‘Yes, but do you?’ she said, looking up into his face. ‘Tell me.’
There was no way of avoiding a straight answer, so he said: ‘Yes, I like you.’
Suddenly she flung her arms round his neck and kissed him on the mouth. He had been unprepared for such an impulsive reaction, but he was not at all unwilling to go along with anything she might have in mind and he clasped her round the waist and held her as tightly as she could have wished, giving back kiss for kiss.
Once again she made a move for which he was not fully prepared. She took her mouth away from his and said: ‘Oh, come on, Tom; let’s have some real fun.’ And then she gave a sudden tug that took him off balance, and before he could do anything about it they had both fallen on to the bed of old hay.

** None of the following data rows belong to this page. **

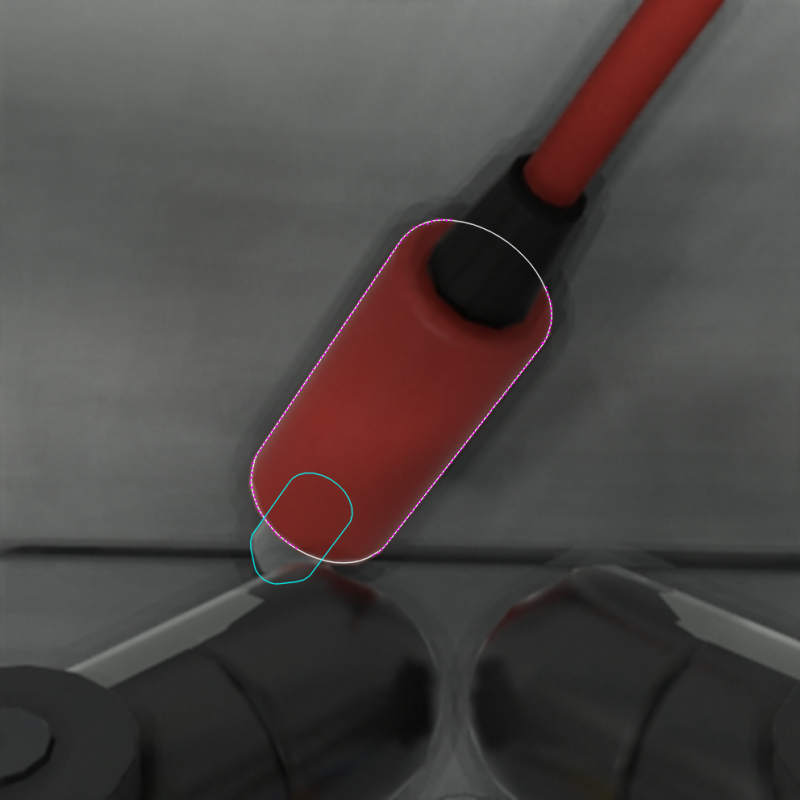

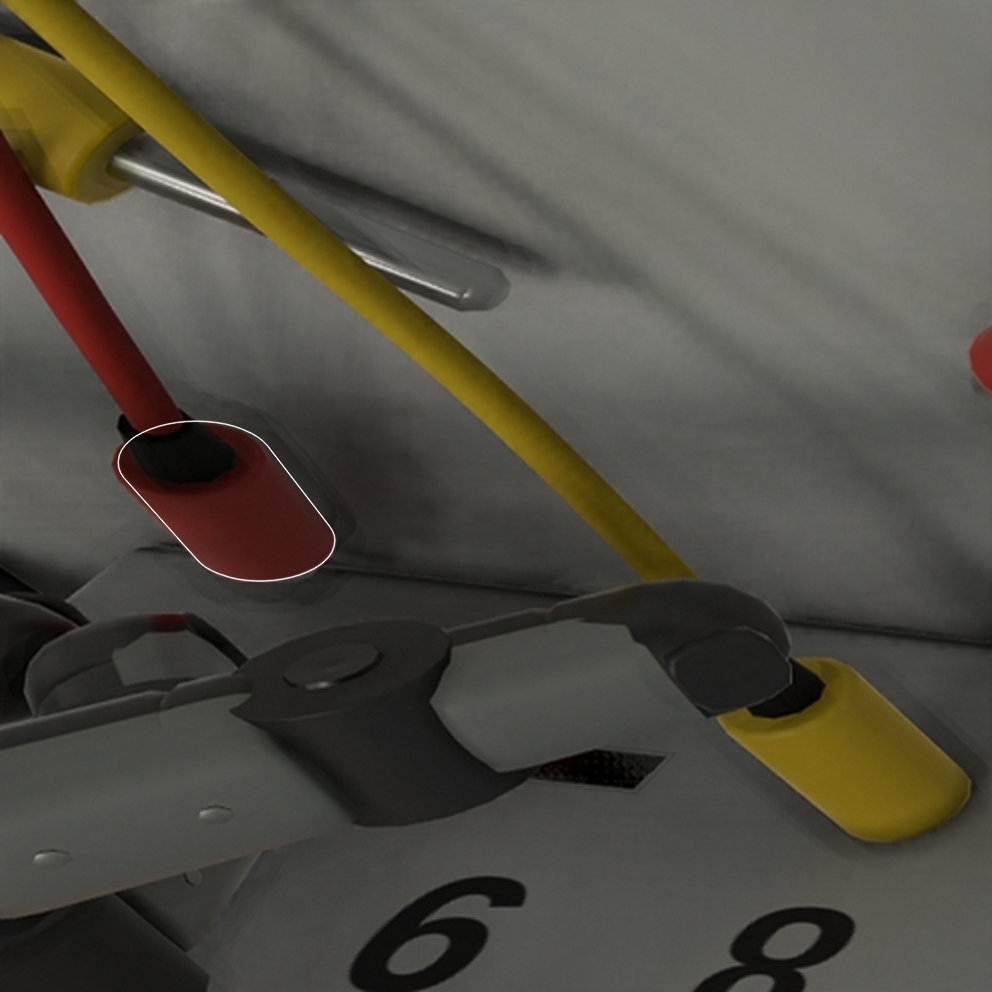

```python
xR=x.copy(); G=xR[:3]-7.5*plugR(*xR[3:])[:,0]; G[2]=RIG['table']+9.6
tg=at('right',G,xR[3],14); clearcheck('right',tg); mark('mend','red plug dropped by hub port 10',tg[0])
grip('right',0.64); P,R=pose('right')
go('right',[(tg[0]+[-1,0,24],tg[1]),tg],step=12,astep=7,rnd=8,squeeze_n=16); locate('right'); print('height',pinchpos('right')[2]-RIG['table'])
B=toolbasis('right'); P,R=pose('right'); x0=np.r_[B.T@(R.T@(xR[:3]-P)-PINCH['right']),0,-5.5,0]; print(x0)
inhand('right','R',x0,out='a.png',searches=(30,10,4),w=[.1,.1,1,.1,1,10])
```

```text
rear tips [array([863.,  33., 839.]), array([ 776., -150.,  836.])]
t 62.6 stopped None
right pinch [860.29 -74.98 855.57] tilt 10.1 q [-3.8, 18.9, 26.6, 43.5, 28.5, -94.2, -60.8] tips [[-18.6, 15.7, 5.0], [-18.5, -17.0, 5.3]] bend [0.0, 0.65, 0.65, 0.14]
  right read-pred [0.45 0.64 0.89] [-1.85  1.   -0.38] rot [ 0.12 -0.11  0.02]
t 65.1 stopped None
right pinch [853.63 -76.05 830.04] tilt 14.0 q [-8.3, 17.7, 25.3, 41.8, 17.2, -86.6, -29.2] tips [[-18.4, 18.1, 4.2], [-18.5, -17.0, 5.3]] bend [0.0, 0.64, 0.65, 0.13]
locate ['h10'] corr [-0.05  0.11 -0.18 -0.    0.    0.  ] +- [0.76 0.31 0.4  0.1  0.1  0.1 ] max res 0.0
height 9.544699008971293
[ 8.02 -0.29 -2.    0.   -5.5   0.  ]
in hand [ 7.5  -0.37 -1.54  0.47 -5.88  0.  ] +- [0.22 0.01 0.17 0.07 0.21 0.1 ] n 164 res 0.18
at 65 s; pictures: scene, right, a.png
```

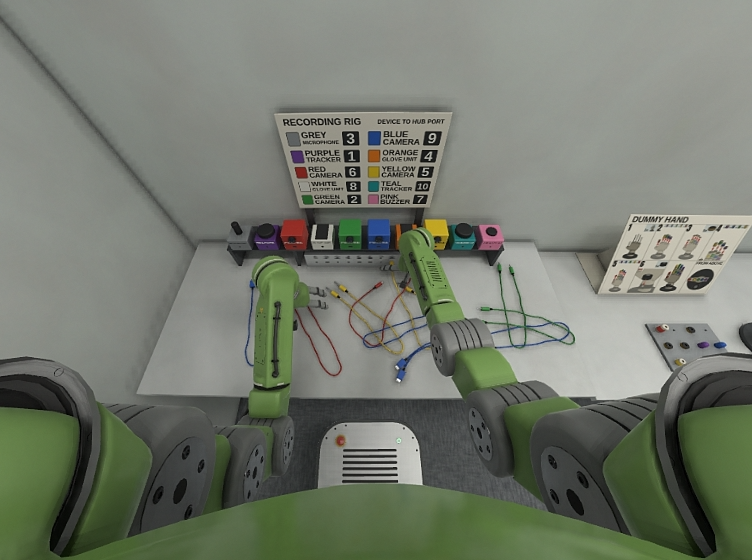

After that it was all go, go, go and don’t give a damn. The jumper was coming off and the skirt and the briefs, and she was squirming around in the hay like a playful kitten; scratching and biting and giving little squeaks and gurgles of delight.
‘Oh, Tom! Oh, Tom! Oh, Tom! Oh, boy!’
Everything might have been fine if she had not been so noisy in her love-making; if she had been rather more discreet about it. But discretion was no big thing where Molly Secker was concerned; when she was enjoying herself she liked to tell the world. Tom Benton realised this afterwards, but by then the damage had been done.
It was the vision of his brother Arthur’s face appearing above the level of the hayloft floor that told him the activity in that part of the barn had not gone undetected. Arthur must have come into the building and heard the racket Molly was making. And then he had climbed the ladder and observed what was going on.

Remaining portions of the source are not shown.